Нет на тропе никого и ничего, ничего, кроме ежевики, Ежевичных кустов по обоим сторонам, хотя по правую руку - больше, Ежевичной аллеи, что, петляя, сбегает вниз, и моря, Вздымающегося где-то в ее конце. Ягоды ежевики Величиной с подушечку моего большого пальца, и немы, как глаза, Эбеновые, налитые Лиловыми соками. Вот они разбрызгиваются на моих пальцах. Я не просила такого кровавого сестринства; они, должно быть, любят меня. Они приспосабливаются к моей молочной бутылке, утрамбовывая свои края.
Над головой проносятся сорочьи жаворонки черными, какофоническими стаями — Клочья сгоревшей бумаги кружатся в ветренном небе. И лишь один голос все возражает, возражает. Не думаю, что море вообще откроется. Высокие зеленые луга сияют, будто бы освещены изнутри. Я подхожу к кусту с такими спелыми ягодами, что он стал кустом мух, С сине-зелеными брюшками и стеклянными крылышками, как на китайской ширме. Медовый пир ягод ошеломил их; они верят в небеса. Еще поворот - и ягоды с кустами заканчиваются.

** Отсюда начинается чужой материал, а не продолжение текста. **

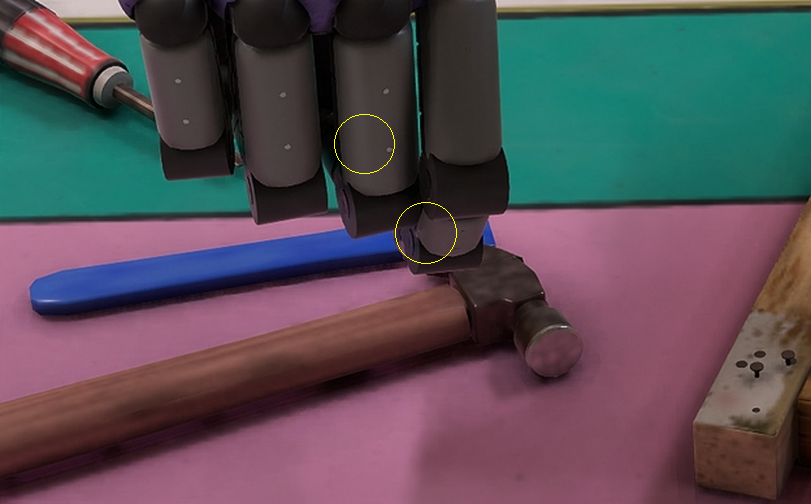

Все, что ныне есть - это море. Из ущелья меж холмов навстречу мне вдруг вырывается ветер, Хлеща своим призрачным бельем меня по лицу. Эти холмы слишком высоки и зелены; они не ведали соли. Я иду по овечьей тропе между ними. Последний виток выводит меня К северному склону холма, чье лицо - оранжевая скала, Глядящая в ничто, ничто, кроме обширного простора Бело-оловянных огней, где раздается грохот, будто бы серебряных дел мастера Все куют и куют неподатливый металл.
Sylvia Plath - Blackberrying
Nobody in the lane, and nothing, nothing but blackberries, Blackberries on either side, though on the right mainly, A blackberry alley, going down in hooks, and a sea Somewhere at the end of it, heaving. Blackberries Big as the ball of my thumb, and dumb as eyes Ebon in the hedges, fat With blue-red juices. These they squander on my fingers. I had not asked for such a blood sisterhood; they must love me. They accommodate themselves to my milkbottle, flattening their sides.
Overhead go the choughs in black, cacophonous flocks — Bits of burnt paper wheeling in a blown sky. Theirs is the only voice, protesting, protesting. I do not think the sea will appear at all. The high, green meadows are glowing, as if lit from within. I come to one bush of berries so ripe it is a bush of flies, Hanging their bluegreen bellies and their wing panes in a Chinese screen. The honey-feast of the berries has stunned them; they believe in heaven. One more hook, and the berries and bushes end.
The only thing to come now is the sea. From between two hills a sudden wind funnels at me, Slapping its phantom laundry in my face. These hills are too green and sweet to have tasted salt. I follow the sheep path between them. A last hook brings me To the hills’ northern face, and the face is orange rock That looks out on nothing, nothing but a great space Of white and pewter lights, and a din like silversmiths Beating and beating at an intractable metal.